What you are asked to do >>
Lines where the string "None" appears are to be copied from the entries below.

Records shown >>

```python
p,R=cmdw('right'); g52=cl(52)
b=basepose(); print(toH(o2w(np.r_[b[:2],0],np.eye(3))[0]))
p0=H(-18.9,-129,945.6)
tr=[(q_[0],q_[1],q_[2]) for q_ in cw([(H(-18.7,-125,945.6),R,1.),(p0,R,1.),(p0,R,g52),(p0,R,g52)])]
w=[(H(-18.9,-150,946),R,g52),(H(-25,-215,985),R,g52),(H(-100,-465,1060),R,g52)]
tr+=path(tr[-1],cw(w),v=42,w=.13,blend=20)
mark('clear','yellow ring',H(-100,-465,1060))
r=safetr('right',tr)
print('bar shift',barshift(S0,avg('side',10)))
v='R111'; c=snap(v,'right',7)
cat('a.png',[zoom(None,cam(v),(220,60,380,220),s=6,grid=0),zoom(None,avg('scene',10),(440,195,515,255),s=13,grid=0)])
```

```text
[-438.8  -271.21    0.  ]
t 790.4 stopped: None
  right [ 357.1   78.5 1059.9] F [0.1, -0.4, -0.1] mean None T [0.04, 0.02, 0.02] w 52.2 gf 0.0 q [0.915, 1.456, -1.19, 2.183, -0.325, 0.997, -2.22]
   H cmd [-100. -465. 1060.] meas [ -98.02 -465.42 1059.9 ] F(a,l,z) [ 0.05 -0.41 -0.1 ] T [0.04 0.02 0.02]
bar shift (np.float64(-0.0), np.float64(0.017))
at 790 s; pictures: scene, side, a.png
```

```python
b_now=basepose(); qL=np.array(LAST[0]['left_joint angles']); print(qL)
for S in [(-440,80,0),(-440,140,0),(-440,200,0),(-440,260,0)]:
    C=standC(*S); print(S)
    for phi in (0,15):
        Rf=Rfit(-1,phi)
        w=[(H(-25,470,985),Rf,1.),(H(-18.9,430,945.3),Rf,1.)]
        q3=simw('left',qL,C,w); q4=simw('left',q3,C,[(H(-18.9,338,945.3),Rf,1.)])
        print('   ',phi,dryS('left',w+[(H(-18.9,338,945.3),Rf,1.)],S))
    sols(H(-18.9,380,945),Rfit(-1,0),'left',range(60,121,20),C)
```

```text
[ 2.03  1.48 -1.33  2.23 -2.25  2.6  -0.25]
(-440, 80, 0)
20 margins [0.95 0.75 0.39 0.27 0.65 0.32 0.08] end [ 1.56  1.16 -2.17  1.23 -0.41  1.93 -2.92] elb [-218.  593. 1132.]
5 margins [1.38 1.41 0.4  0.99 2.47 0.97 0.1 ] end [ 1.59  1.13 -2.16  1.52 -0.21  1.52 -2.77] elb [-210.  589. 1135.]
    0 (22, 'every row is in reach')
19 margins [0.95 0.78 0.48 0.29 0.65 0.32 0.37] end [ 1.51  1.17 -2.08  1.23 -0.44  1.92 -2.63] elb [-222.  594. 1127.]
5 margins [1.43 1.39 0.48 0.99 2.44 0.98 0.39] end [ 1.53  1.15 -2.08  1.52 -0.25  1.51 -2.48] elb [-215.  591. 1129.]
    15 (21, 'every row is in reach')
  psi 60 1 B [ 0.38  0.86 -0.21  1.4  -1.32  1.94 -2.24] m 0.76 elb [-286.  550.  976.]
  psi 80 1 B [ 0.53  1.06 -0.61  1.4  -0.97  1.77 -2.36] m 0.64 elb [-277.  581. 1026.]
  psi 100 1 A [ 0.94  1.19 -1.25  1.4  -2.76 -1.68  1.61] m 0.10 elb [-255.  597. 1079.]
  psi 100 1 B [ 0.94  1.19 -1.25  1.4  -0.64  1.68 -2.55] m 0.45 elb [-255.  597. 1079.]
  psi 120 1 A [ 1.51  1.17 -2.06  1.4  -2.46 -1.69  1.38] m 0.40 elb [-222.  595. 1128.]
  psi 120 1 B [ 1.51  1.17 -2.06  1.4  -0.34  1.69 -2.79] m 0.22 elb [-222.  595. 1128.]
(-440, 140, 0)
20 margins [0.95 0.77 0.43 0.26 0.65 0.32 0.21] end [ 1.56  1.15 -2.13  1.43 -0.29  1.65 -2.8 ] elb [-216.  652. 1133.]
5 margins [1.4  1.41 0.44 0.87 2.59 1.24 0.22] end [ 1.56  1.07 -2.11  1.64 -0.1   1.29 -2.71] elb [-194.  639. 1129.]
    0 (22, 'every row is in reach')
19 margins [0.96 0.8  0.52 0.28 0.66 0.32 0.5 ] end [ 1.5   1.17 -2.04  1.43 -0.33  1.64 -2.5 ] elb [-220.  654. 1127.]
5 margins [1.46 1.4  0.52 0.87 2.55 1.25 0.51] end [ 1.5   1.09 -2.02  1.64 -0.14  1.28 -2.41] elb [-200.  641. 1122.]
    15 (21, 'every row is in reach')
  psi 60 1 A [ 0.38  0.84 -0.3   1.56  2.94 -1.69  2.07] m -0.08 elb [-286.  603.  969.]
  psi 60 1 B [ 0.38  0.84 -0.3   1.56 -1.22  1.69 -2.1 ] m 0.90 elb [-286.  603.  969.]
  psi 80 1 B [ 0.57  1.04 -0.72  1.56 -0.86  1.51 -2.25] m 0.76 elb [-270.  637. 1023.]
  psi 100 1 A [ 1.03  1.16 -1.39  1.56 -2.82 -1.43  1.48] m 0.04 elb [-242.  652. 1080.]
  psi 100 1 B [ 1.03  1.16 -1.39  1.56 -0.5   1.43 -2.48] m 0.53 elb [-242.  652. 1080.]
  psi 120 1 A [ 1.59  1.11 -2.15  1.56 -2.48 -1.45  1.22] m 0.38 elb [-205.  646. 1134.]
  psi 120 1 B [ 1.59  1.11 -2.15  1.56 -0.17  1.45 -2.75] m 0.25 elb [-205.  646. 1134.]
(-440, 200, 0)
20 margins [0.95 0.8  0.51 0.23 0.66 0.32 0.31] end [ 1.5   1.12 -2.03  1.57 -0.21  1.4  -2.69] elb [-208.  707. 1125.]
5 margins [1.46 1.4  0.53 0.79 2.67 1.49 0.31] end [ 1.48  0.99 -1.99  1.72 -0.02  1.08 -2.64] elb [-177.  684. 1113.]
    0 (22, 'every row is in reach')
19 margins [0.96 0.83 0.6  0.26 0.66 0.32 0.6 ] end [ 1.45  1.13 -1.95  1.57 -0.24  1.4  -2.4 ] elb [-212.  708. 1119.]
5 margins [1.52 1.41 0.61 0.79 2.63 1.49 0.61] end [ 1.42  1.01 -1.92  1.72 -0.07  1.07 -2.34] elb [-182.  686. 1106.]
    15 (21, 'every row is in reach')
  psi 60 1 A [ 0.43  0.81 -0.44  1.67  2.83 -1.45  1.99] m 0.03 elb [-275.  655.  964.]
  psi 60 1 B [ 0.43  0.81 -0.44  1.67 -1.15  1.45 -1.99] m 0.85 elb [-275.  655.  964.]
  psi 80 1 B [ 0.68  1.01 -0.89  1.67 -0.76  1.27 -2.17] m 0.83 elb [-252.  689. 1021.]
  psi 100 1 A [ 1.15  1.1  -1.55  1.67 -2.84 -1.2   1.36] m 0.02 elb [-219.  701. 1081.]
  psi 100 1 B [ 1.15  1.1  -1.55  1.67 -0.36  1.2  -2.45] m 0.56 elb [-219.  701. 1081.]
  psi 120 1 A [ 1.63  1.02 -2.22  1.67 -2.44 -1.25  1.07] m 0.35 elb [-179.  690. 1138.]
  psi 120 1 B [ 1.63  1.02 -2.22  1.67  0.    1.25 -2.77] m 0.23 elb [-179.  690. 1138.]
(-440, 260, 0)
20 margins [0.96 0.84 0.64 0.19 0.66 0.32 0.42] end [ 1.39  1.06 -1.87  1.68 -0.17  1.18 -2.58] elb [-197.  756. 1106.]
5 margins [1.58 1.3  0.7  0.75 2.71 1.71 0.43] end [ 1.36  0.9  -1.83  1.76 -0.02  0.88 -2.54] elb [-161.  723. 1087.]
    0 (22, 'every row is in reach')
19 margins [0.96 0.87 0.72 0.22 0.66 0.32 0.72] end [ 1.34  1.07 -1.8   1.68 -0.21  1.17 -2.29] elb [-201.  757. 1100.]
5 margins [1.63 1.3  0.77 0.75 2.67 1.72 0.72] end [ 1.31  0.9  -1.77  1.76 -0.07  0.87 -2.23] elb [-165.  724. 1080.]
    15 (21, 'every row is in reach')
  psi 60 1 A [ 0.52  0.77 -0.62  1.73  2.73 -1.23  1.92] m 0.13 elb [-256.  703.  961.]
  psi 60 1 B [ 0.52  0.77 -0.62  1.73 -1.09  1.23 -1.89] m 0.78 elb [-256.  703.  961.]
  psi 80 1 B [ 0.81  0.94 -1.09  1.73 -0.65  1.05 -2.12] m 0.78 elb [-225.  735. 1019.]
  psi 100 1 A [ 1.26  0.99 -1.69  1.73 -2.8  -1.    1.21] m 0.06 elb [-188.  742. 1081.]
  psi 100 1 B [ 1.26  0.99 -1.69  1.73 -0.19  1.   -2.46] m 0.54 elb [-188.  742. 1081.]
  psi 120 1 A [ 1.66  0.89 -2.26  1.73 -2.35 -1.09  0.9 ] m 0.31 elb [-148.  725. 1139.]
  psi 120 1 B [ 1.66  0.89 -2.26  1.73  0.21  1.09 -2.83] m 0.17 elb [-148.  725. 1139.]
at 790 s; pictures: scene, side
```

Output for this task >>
cat('a.png',[zoom(None,cam(v),(220,60,380,220),s=6,grid=0),zoom(None,avg('scene',10),(440,195,515,255),s=13,grid=0)])
t 790.4 stopped: None
  right [ 357.1   78.5 1059.9] F [0.1, -0.4, -0.1] mean None T [0.04, 0.02, 0.02] w 52.2 gf 0.0 q [0.915, 1.456, -1.19, 2.183, -0.325, 0.997, -2.22]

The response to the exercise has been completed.